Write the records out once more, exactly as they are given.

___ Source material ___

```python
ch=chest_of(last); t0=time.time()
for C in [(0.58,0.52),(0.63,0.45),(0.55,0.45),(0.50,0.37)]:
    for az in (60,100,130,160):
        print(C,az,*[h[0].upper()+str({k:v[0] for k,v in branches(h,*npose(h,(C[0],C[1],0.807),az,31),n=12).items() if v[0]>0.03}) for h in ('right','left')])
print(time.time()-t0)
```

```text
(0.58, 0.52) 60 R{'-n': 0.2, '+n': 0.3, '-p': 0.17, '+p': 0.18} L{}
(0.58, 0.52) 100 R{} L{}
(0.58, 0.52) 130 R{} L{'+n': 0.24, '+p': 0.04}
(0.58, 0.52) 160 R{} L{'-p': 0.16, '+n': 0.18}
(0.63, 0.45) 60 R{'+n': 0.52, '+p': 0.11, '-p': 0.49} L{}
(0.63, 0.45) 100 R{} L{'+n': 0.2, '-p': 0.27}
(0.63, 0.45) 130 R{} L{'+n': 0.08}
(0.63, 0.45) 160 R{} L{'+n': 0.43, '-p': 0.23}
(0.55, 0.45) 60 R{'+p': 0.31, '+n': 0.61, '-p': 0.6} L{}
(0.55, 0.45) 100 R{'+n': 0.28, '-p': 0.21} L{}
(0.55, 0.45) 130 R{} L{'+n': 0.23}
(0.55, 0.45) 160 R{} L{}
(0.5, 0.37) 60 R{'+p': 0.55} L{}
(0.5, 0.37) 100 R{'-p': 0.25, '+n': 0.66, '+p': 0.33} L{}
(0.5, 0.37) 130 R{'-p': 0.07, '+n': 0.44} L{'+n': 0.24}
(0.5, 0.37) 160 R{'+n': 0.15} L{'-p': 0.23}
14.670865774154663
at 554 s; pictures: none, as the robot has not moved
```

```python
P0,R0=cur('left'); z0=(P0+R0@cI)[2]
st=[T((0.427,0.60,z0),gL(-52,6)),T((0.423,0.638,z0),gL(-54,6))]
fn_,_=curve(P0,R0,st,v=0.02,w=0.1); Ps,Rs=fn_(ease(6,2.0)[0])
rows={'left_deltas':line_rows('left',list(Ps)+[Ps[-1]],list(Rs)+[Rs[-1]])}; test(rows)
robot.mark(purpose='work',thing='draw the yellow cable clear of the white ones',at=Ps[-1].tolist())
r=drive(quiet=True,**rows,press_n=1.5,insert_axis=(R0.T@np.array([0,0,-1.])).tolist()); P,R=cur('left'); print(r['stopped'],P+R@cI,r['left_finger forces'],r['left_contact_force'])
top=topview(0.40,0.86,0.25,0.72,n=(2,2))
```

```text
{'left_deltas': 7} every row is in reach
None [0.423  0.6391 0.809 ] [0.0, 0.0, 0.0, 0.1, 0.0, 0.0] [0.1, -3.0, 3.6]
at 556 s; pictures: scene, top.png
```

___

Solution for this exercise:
```python
ch=chest_of(last); t0=time.time()
for C in [(0.58,0.52),(0.63,0.45),(0.55,0.45),(0.50,0.37)]:
    for az in (60,100,130,160):
        print(C,az,*[h[0].upper()+str({k:v[0] for k,v in branches(h,*npose(h,(C[0],C[1],0.807),az,31),n=12).items() if v[0]>0.03}) for h in ('right','left')])
print(time.time()-t0)
```

```text
(0.58, 0.52) 60 R{'-n': 0.2, '+n': 0.3, '-p': 0.17, '+p': 0.18} L{}
(0.58, 0.52) 100 R{} L{}
(0.58, 0.52) 130 R{} L{'+n': 0.24, '+p': 0.04}
(0.58, 0.52) 160 R{} L{'-p': 0.16, '+n': 0.18}
(0.63, 0.45) 60 R{'+n': 0.52, '+p': 0.11, '-p': 0.49} L{}
(0.63, 0.45) 100 R{} L{'+n': 0.2, '-p': 0.27}
(0.63, 0.45) 130 R{} L{'+n': 0.08}
(0.63, 0.45) 160 R{} L{'+n': 0.43, '-p': 0.23}
(0.55, 0.45) 60 R{'+p': 0.31, '+n': 0.61, '-p': 0.6} L{}
(0.55, 0.45) 100 R{'+n': 0.28, '-p': 0.21} L{}
(0.55, 0.45) 130 R{} L{'+n': 0.23}
(0.55, 0.45) 160 R{} L{}
(0.5, 0.37) 60 R{'+p': 0.55} L{}
(0.5, 0.37) 100 R{'-p': 0.25, '+n': 0.66, '+p': 0.33} L{}
(0.5, 0.37) 130 R{'-p': 0.07, '+n': 0.44} L{'+n': 0.24}
(0.5, 0.37) 160 R{'+n': 0.15} L{'-p': 0.23}
14.670865774154663
at 554 s; pictures: none, as the robot has not moved
```

```python
P0,R0=cur('left'); z0=(P0+R0@cI)[2]
st=[T((0.427,0.60,z0),gL(-52,6)),T((0.423,0.638,z0),gL(-54,6))]
fn_,_=curve(P0,R0,st,v=0.02,w=0.1); Ps,Rs=fn_(ease(6,2.0)[0])
rows={'left_deltas':line_rows('left',list(Ps)+[Ps[-1]],list(Rs)+[Rs[-1]])}; test(rows)
robot.mark(purpose='work',thing='draw the yellow cable clear of the white ones',at=Ps[-1].tolist())
r=drive(quiet=True,**rows,press_n=1.5,insert_axis=(R0.T@np.array([0,0,-1.])).tolist()); P,R=cur('left'); print(r['stopped'],P+R@cI,r['left_finger forces'],r['left_contact_force'])
top=topview(0.40,0.86,0.25,0.72,n=(2,2))
```

```text
{'left_deltas': 7} every row is in reach
None [0.423  0.6391 0.809 ] [0.0, 0.0, 0.0, 0.1, 0.0, 0.0] [0.1, -3.0, 3.6]
at 556 s; pictures: scene, top.png
```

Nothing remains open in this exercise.